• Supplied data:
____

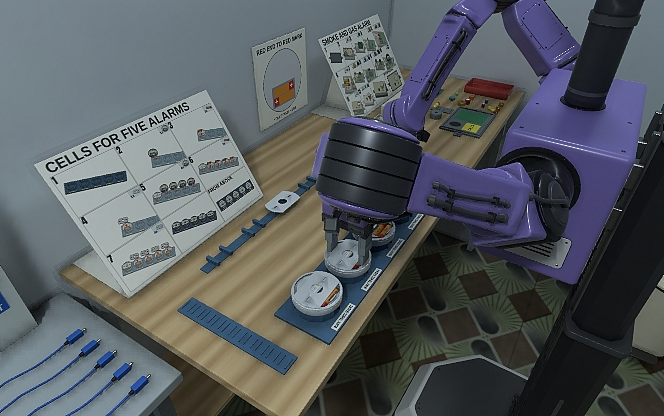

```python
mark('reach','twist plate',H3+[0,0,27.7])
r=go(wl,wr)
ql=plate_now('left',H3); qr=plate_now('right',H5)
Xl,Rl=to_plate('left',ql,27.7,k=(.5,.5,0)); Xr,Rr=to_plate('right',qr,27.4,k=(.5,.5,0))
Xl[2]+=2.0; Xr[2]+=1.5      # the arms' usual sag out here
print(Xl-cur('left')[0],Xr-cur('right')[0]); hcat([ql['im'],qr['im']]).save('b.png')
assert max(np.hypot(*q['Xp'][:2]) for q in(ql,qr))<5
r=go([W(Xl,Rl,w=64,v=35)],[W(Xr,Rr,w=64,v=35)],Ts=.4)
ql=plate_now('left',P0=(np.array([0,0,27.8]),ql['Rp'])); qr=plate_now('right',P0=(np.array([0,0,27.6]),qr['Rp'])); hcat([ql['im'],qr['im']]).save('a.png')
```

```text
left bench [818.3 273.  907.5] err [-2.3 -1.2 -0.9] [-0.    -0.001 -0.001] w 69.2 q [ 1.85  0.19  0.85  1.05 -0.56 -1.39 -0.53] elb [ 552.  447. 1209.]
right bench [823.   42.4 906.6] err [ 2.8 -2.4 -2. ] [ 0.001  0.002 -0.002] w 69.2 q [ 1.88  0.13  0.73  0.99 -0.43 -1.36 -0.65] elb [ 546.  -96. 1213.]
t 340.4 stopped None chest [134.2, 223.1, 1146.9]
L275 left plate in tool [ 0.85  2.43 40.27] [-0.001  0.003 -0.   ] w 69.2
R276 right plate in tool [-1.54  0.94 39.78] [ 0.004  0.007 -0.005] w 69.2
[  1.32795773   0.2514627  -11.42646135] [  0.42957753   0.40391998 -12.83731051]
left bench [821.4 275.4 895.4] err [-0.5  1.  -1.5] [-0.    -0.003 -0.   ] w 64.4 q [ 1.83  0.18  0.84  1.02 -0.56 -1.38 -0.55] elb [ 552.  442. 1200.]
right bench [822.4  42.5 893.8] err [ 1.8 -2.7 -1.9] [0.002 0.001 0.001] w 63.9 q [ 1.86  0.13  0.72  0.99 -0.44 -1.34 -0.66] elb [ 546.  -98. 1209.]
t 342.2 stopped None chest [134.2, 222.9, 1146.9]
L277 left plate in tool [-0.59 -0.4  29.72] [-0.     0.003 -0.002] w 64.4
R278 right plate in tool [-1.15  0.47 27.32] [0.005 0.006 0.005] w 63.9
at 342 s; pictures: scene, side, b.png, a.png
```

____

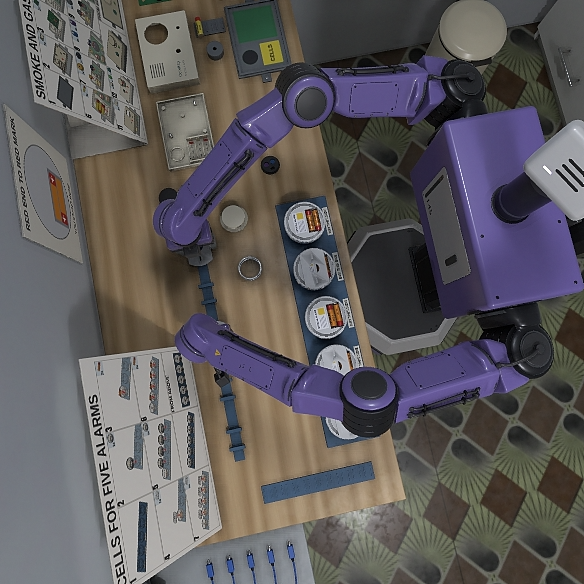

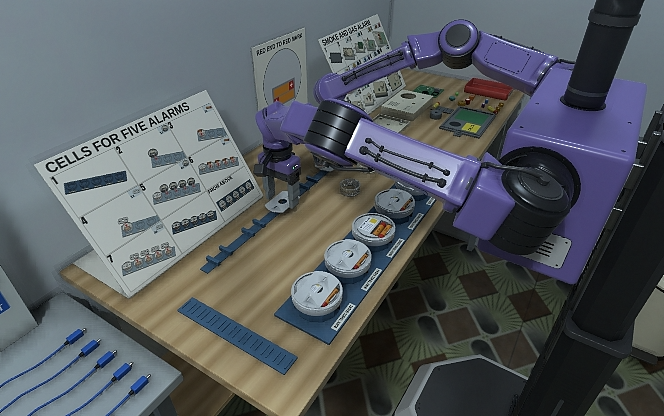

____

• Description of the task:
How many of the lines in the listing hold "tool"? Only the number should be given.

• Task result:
4